3.2. Neural Recording

To determine whether 6 µm a-SiC and SIROF MEAs could be used for in vivo single-unit extracellular recordings, we performed 10-min electrophysiological recordings immediately following implantation. Figure 8a shows three representative filtered continuous recordings from a single a-SiC array. Extracellular spikes were well-resolved and sorted based on characteristic waveform shape and 2D PC-space clustering into single units (Figure 8b). We observed distinguishable single units on between 25 and 75% of electrode sites, with the total number of units ranging from 4 to 16. These units had mean peak-to-peak amplitudes ranging from 118.5 to 287.7 µV, with a mean amplitude of 179.4 ± 18.4 µV and SNR of 24.1 ± 2.2. Table 1 contains RMS noise, mean amplitude, and SNR values for all three implanted arrays as well as cumulative means. These data suggest that 6 µm a-SiC MEAs are stiff enough to penetrate the cortex without compromising their mechanical/electrical stability and their ability to record single-unit activity.

4. Conclusions

The a-SiC platform allows a wide design space to create next generation ultrathin neural interfaces. To reduce overall impedance associated with small electrodes of small geometric surface area, electrode sites could also be coated with common low impedance coating materials, such as TiN or SIROF which decrease the impedance by 2 orders of magnitude over a range of frequencies [35]. For MEAs developed with an overall a-SiC thickness of 4 µm, we have described various techniques which increase the critical buckling force of the individual shanks and enable penetration of the shanks without buckling. These methods include the addition of a temporary stiffening structure, bundling the individual shanks, or through in situ designs which reduced the effective length of the shanks while allowing for targeted depth penetration. With just the addition of a minimal amount of a-SiC material to a thickness of 6 µm, individual single shanks or colinear 2 mm long a-SiC fibers were successfully implanted into rat cortex without buckling. We have also demonstrated the ability to record neural signals using 6 µm thick a-SiC MEAs acutely in rat motor cortex. Our results also indicated that SIROF-coated sites showed high amplitude and high SNR of the recorded neural signals.

Author Contributions

Conceptualization, F.D., J.J.P., and S.F.C.; Funding acquisition, T.J.G. and S.F.C.; Investigation, F.D., Y.C., and A.J.-I.; Methodology, F.D., C.L.F., A.S., S.A., and B.B.; Supervision, J.J.P. and S.F.C.; Writing—original draft, F.D. and C.L.F.; Writing—review & editing, A.S., Y.C., S.A., A.J.-I., B.B., T.J.G., J.J.P., and S.F.C.

Funding

This research was funded by the National Institute of Health under grant number U01NS090454.

Acknowledgments

The University of Texas at Dallas Natural Sciences and Engineering Research Laboratory cleanroom staffers Gordon Pollock and Ronald Scott Riekena are acknowledged for their support in the maintenance of the PECVD tool.

Conflicts of Interest

The authors declare no conflicts of interest.

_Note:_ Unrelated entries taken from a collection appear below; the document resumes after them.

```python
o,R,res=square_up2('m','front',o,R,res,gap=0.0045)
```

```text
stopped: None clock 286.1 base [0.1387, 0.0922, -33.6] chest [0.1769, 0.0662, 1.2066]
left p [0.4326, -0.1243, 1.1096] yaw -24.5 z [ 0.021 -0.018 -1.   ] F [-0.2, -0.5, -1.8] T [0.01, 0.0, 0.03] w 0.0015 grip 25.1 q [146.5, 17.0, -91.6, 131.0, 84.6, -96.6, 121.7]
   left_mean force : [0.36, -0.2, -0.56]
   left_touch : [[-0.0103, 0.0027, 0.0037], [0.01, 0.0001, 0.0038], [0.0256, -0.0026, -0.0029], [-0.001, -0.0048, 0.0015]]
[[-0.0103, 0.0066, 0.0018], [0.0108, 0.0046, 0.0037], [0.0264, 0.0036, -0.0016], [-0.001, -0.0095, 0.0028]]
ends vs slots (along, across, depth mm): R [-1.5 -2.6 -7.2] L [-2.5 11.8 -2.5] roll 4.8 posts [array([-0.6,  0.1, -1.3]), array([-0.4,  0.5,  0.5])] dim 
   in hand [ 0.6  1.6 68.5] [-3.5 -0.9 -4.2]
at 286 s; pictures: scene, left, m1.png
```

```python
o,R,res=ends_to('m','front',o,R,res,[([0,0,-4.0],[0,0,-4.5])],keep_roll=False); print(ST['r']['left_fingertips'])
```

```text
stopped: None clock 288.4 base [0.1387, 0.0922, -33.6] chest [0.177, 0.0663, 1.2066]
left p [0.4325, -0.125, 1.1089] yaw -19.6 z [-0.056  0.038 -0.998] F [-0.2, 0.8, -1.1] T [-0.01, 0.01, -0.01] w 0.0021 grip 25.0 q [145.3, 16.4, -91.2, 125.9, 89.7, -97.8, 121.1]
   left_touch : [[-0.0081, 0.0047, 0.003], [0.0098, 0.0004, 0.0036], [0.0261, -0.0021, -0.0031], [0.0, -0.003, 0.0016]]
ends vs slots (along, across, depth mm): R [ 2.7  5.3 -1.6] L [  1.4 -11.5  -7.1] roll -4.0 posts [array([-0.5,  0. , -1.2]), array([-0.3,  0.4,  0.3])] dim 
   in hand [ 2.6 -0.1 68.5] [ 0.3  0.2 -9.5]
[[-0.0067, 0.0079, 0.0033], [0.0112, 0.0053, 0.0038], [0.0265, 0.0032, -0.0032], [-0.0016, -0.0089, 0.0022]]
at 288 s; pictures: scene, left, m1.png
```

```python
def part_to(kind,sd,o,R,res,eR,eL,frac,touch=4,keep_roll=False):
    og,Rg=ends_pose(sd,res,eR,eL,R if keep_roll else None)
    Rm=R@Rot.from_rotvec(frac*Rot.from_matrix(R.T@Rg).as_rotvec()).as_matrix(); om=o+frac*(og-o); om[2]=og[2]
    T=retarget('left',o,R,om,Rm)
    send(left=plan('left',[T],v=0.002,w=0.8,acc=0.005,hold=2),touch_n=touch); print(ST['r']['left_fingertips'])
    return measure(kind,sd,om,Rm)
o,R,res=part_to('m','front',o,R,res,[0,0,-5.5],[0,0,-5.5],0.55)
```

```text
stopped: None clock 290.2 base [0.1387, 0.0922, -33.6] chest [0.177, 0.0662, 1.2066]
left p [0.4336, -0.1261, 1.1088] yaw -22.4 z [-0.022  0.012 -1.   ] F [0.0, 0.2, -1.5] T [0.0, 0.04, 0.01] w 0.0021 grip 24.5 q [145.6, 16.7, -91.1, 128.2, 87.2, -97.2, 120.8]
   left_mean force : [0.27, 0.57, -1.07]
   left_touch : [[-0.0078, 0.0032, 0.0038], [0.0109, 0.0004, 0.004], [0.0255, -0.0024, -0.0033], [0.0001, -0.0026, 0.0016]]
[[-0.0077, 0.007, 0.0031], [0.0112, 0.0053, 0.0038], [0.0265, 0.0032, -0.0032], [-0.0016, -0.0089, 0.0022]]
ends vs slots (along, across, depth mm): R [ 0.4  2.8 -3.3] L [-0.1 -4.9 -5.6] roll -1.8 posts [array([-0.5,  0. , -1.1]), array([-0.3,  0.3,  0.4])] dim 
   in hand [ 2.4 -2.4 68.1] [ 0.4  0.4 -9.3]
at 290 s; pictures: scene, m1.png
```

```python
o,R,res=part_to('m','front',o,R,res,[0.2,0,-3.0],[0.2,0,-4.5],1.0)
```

The funders had no role in the design of the study; in the collection, analyses, or interpretation of data; in the writing of the manuscript, and in the decision to publish the results.

References

  1. Jun, J.J.; Steinmetz, N.A.; Siegle, J.H.; Denman, D.J.; Bauza, M.; Barbarits, B.; Lee, A.K.; Anastassiou, C.A.; Andrei, A.; Aydın, Ç.; et al. Fully integrated silicon probes for high-density recording of neural activity. Nature 2017, 551, 232–236. [Google Scholar] [CrossRef] [PubMed] [Green Version]
  2. Freire, M.A.M.; Morya, E.; Faber, J.; Santos, J.R.; Guimaraes, J.S.; Lemos, N.A.M.; Sameshima, K.; Pereira, A.; Ribeiro, S.; Nicolelis, M.A.L. Comprehensive Analysis of Tissue Preservation and Recording Quality from Chronic Multielectrode Implants. PLoS ONE 2011, 6, e27554. [Google Scholar] [CrossRef] [PubMed]
  3. McCreery, D.B.; Yuen, T.G.H.; Agnew, W.F.; Bullara, L.A. Stimulation with chronically implanted microelectrodes in the cochlear nucleus of the cat: Histologic and physiologic effects. Hear. Res. 1992, 62, 42–56. [Google Scholar] [CrossRef]
  4. Guitchounts, G.; Markowitz, J.E.; Liberti, W.A.; Gardner, T.J. A carbon-fiber electrode array for long-term neural recording. J. Neural Eng. 2013, 10, 046016. [Google Scholar] [CrossRef] [PubMed] [Green Version]
  5. Patel, P.R.; Na, K.; Zhang, H.; Kozai, T.D.Y.; Kotov, N.A.; Yoon, E.; Chestek, C.A. Insertion of linear 8.4 μm diameter 16 channel carbon fiber electrode arrays for single unit recordings. J. Neural Eng. 2015, 12, 046009. [Google Scholar] [CrossRef] [PubMed]
  6. Deku, F.; Joshi-Imre, A.; Mertiri, A.; Gardner, T.J.; Cogan, S.F. Electrodeposited Iridium Oxide on Carbon Fiber Ultramicroelectrodes for Neural Recording and Stimulation. J. Electrochem. Soc. 2018, 165, D375–D380. [Google Scholar] [CrossRef]
  7. Gillis, W.F.; Lissandrello, C.A.; Shen, J.; Pearre, B.W.; Mertiri, A.; Deku, F.; Cogan, S.; Holinski, B.J.; Chew, D.J.; White, A.E.; et al. Carbon fiber on polyimide ultra-microelectrodes. J. Neural Eng. 2018, 15, 016010. [Google Scholar] [CrossRef] [PubMed] [Green Version]
  8. Seto, J.Y.W. The electrical properties of polycrystalline silicon films. J. Appl. Phys. 1975, 46, 5247–5254. [Google Scholar] [CrossRef]
  9. Batey, J.; Tierney, E. Low-temperature deposition of high-quality silicon dioxide by plasma-enhanced chemical vapor deposition. J. Appl. Phys. 1986, 60. [Google Scholar] [CrossRef]
  10. Yang, T.-C.; Saraswat, K.C. Effect of physical stress on the degradation of thin SiO/sub 2/ films under electrical stress. IEEE Trans. Electron. Devices 2000, 47, 746–755. [Google Scholar] [CrossRef]
  11. Sheikholeslami, A.; Parhami, F.; Puchner, H.; Selberherr, S. Planarization of Silicon Dioxide and Silicon Nitride Passivation Layers. J. Phys. Conf. Ser. 2007, 61, 1051–1055. [Google Scholar] [CrossRef] [Green Version]
  12. Hetke, J.F.; Lund, J.L.; Najafi, K.; Wise, K.D.; Anderson, D.J. Silicon Ribbon Cables for Chronically Implantable Microelectrode Arrays. IEEE Trans. Biomed. Eng. 1994, 41, 314–321. [Google Scholar] [CrossRef] [PubMed]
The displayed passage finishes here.